If you've been reading what I write here you should have noticed that my editing of my own writing has gotten slack. Usually through trying to correct the typos I make, I create even more typos and leave double words like and and where I literally don't see the second "and".

My brother who has authored several books suggested that I use the Speech feature in the Mac Operating System, and have it read what I've written back to me in the hope I'll recognize simple mistakes that might not sound just right during that process.

I did that on yesterdays blog entry, and it was helpful to hear it spoken as I read along. It surprised me when I discovered that I could edit parts that needed changing as the computer voice read, and my cut and paste interjections didn't interfere with the computer voice's reading in real time.

Singing the vowels frequently has messed with my voice in a good way. I keep a folder with song lyrics in it on the desktop of my computer monitor. There are the text lyrics of four popular songs from my youth I copied from the internet. I keep them handy to have some words to sing after I get warmed up from singing the vowels, as if the lyrics were some codified chant.

I don't need musical notation for these songs because I know the tunes from memory. I never had the knack of memorizing the words of pop songs. Occasionally I'll remember snatches of the words while I'm singing a cappella, but it gets tedious singing those few words I vaguely remember to the same songs over and over.

The reason I sing these familiar old songs is that I know the tune to them (but not always the words), is to sing the words as clearly as I can and as smoothly as I can manage. If I had the words memorized I could put all my effort into singing well.

I pretend I have an audience in my mind's eye, and in my imagination I don't want my pretend audience to have to guess what the lyrics are. My ideal is to sing to tell the story of the song in an interesting way. I only have one end game. Tell the stories, pass the plate.

There is no way I can know how much trouble this can be for other singers. Some, I'm sure, have a knack or a natural talent for being able to get the words to come out of their mouth in an easy way that seems practically conversational to any of the strangers in a strange land.

Fitting the individual words of the lyrics to the rhythm and meter of the tune they're meant to fit in can be a real problem for me and my pretend audience. Sometimes I pretend my pretend audience boos me if I go too far astray. This happens more often when I get slack with the timing in favor of pronouncing the words as clearly, but as casually as possible.

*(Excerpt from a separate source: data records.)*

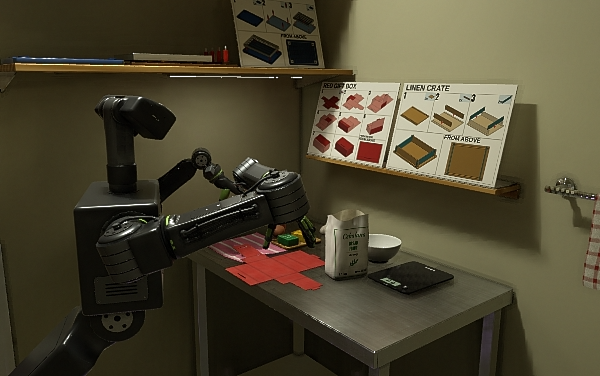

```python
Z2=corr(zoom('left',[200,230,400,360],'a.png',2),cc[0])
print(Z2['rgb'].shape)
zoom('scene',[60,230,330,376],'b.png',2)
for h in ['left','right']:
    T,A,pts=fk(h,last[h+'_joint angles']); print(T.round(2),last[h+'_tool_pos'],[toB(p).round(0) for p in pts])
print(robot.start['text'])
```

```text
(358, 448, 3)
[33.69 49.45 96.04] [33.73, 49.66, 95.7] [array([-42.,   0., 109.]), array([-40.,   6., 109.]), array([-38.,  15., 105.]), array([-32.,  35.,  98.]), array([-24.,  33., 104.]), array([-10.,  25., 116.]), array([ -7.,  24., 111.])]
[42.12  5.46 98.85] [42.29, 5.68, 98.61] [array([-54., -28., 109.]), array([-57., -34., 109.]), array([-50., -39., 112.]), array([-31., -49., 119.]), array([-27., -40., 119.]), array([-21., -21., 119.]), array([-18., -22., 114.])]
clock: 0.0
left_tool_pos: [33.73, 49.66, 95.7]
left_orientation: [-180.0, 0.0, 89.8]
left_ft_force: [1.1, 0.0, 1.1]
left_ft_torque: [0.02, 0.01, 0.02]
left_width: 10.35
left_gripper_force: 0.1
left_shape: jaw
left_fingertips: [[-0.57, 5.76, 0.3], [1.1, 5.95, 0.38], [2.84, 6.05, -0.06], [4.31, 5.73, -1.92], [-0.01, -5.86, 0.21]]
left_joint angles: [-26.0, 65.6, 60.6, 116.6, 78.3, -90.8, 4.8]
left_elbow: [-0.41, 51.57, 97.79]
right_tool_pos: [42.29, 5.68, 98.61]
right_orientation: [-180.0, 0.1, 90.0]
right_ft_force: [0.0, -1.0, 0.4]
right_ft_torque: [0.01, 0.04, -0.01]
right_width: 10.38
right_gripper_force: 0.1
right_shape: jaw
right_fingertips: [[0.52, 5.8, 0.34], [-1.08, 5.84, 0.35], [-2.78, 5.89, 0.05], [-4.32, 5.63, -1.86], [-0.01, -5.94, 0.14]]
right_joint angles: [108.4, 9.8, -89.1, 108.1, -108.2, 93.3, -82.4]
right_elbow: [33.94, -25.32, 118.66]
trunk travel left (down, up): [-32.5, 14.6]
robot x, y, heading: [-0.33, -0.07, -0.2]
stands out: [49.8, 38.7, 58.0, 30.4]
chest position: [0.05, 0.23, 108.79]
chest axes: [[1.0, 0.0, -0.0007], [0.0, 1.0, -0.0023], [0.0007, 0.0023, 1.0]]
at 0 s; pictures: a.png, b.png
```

For some reason I remembered that my digital piano has a drum machine built in that has probably a hundred preset classical rhythms. I might do my imaginary audience a world of good if I practiced singing the lyrics of the four old songs to a fast beat orchestrated with computer-like precision. If the timing got off, then it would have to me that was out of step.

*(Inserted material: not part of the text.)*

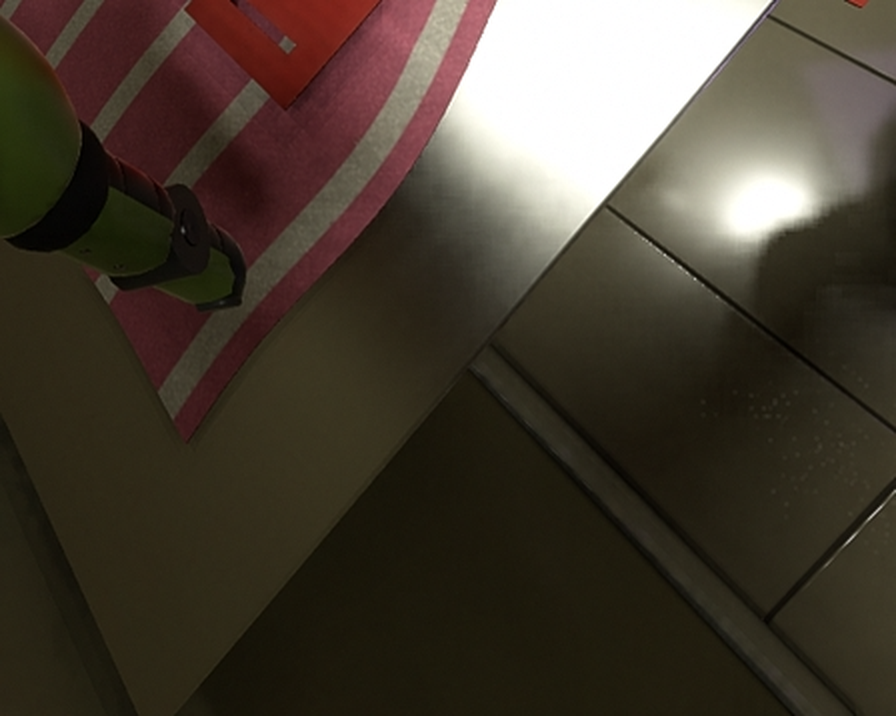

The drum beat I chose was a 16-beat jazz rhythm that required me to sing those previously garbled lyrics real fast instead of the lackadaisical way I'd been practicing them earlier. The timing of the words might have been difficult at a slower beat, but now I didn't have time to be all that picky about how they came out.

It's too soon after trying this technique for me to think about whether practicing this technique will help or hurt my chanting efforts. Singing faster and using words I hadn't memorized yet made my throat raspy. I usually steer away from strategies that cause physical pain.

My plan is to learn to do what it takes to fit the lyrics into a beat that's twice as fast as the song would normally be sung. Then, when I sing it at its designed pace maybe I'll feel like I got lots of time to get to the next word or phrase out with a little polish, and I can concentrate on telling the story with the lyrics.